Едва взглянув, я тотчас же узнал его. То обстоятельство, что он изменил наряд, не могло сбить меня с толку. Это мощное тело, этот мягкий, несколько скошенный назад подбородок, эти глубоко сидящие светло-голубые глаза… Человек в полосатом балахоне, несомненно, был князем Праксатиным – последним из рода Рюриков. Шрам на его верхней губе был закрыт пышными усами. Его светлые волосы не были, как раньше, зачесаны назад, а свисали прямо ему на лоб. Да и руки его на этот раз были не холеными, а загорелыми… Может быть, я все-таки ошибся, и то был не он?

И все-таки то был он – тут у меня не могло быть ни малейшего сомнения. Уже то обстоятельство, что он старался избегать моего взгляда, свидетельствовало в пользу этого предположения. Он нашел себе убежище, сменив имя и разыгрывая роль санитара. Было ясно, что он не хотел быть узнанным. Ну, меня-то ему незачем было опасаться: по мне, так пускай он влачит и дальше свое жалкое существование, раз совесть ему позволяет. Я не имел ни малейшего намерения выдавать его.

– Проснулись? С добрым утром! – услышал я голос старшего врача. – Как вы себя чувствуете? Лучше? Чувствуете какую-нибудь боль?

Я не отвечал. Я все еще продолжал всматриваться в Праксатина. Он отвернулся – мой взгляд явно смущал его. Лишь теперь я заметил то, что раньше ускользнуло от моего взора: пламенно-красный шрам, начинавшийся за его правым ухом и протянувшийся почти вплоть до подбородка – воспоминание о той ночи, в которую он предал своего друга и благодетеля.

– Знаете ли вы, где находитесь? – спросил старший врач.

Я посмотрел ему в лицо. То был человек лет пятидесяти, с седоватой бородкой клинышком и бойкими глазами. Он, очевидно, хотел выяснить, насколько помутнено мое сознание.

– Я нахожусь в больнице, – ответил я.

– Совершенно верно, – подтвердил он. – В городской больнице Оснабрюка.

Один из ассистентов склонился надо мною.

– Узнаешь меня, Амберг? – спросил он.

– Нет, – ответил я. – Кто вы?

– Голубчик, ты же должен знать меня, – настаивал он. – Подумай немножко! Мы с тобою целый семестр работали в Берлине, в бактериологическом институте. Неужели я так изменился?

– Доктор Фрибе? – неуверенно спросил я.

– То-то же! Наконец-то узнал, – констатировал он удовлетворенно и начал снимать повязку с моей руки и плеча.

Доктор Фрибе был моим коллегой по бактериологическому институту и тоже знал ее. Мне мучительно хотелось услышать из его уст заветное имя, но какой-то инстинкт подсказывал мне, что не следует пока расспрашивать о ней.

Я указал на пулевое ранение в верхней части моей руки.

– Навылет или застряла? – осведомился я.

– Что-что? – рассеянно переспросил он.

– Я спрашиваю, пришлось ли извлекать пулю? Он посмотрел на меня с невыразимым удивлением.

– О какой пуле ты говоришь? У тебя обыкновенные ссадины и разрывы тканей, вызванные сильным ушибом. На плече то же самое.
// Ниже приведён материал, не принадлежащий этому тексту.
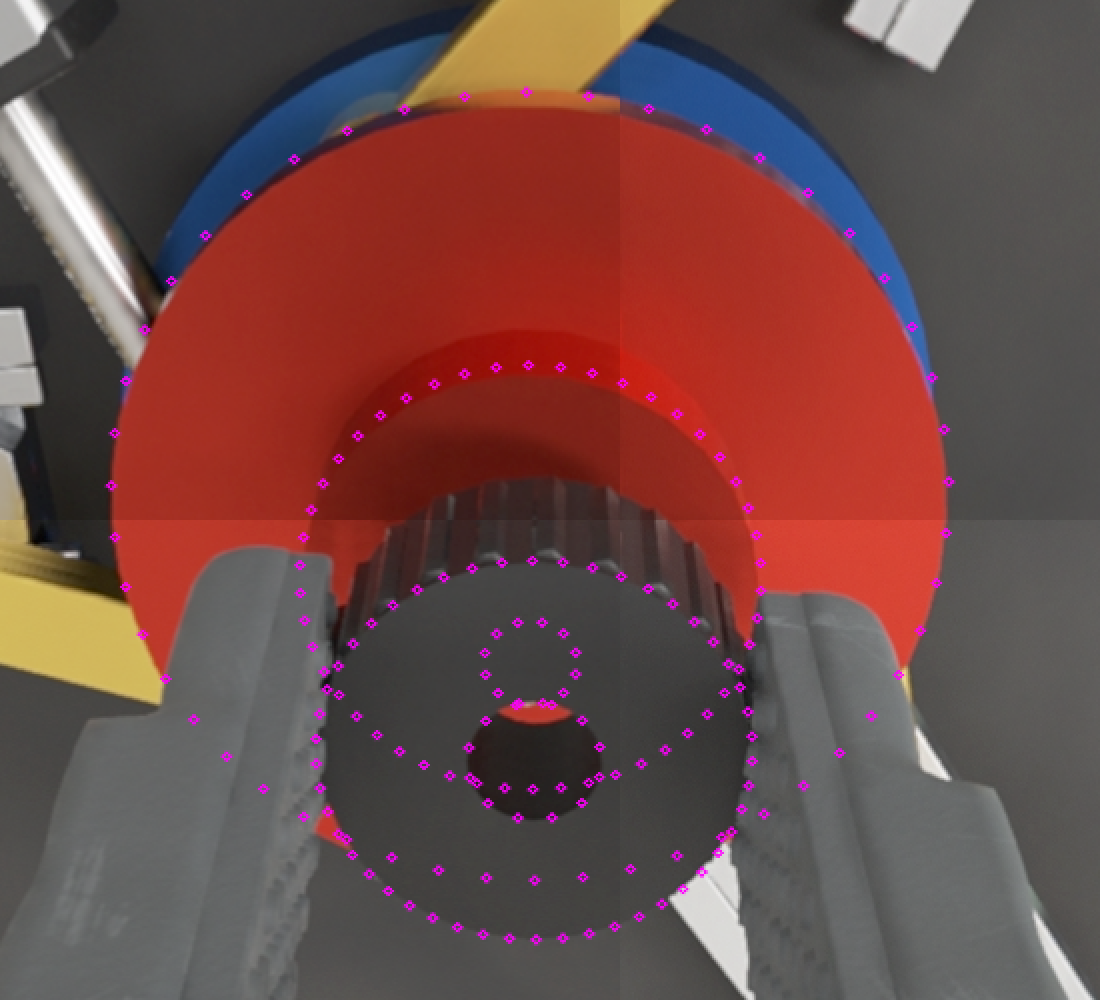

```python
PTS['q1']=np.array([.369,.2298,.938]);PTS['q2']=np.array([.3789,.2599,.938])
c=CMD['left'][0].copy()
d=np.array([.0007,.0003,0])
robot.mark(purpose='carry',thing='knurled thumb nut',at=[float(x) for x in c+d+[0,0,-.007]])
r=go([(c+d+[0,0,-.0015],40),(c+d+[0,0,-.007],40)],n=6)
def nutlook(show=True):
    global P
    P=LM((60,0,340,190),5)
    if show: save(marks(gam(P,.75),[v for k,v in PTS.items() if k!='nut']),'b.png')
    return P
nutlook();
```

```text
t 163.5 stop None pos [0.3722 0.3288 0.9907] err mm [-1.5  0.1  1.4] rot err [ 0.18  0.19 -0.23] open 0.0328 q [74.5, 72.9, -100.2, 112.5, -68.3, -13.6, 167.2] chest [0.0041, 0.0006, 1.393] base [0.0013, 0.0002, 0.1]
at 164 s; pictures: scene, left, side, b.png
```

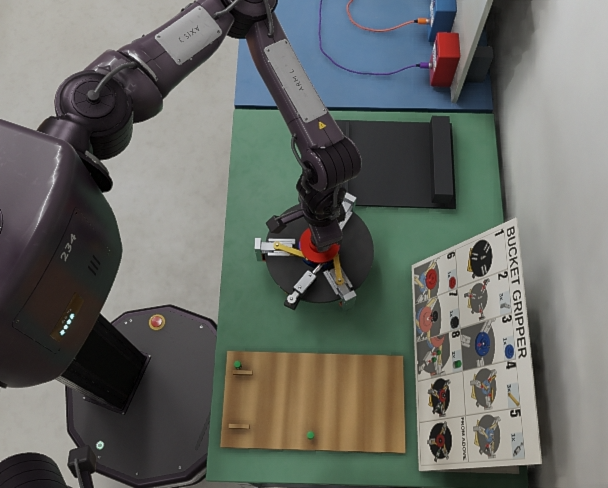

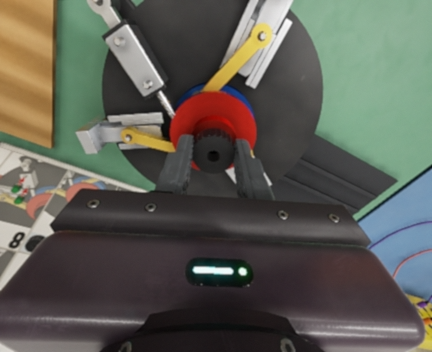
– Что за чепуха! – воскликнул я сердито. – Рана в предплечье является последствием револьверного выстрела, а плечо пострадало от ножа. Ведь это должно быть видно даже полнейшему профану. И кроме того…

Тут в наш разговор вмешался старший врач.

– Послушайте-ка, что это вам взбрело на ум? Наши полицейские не имеют обыкновения бросаться с ножами и револьверами на прохожих, не подчиняющихся их распоряжениям.

– Что вы имеете в виду? – прервал я его.

– Постарайтесь припомнить! – продолжал он. – Ровно пять недель тому назад, в два часа дня, вы стояли на привокзальной площади Оснабрюка, в самом центре оживленного движения, и словно загипнотизированный уставились глазами в какую-то точку. Руководивший движением полицейский свистел вам, шоферы орали во всю глотку, но вы ничего не слышали и не двигались с места.

– Это верно, – сказал я. – Я увидел зеленый автомобиль марки «кадиллак».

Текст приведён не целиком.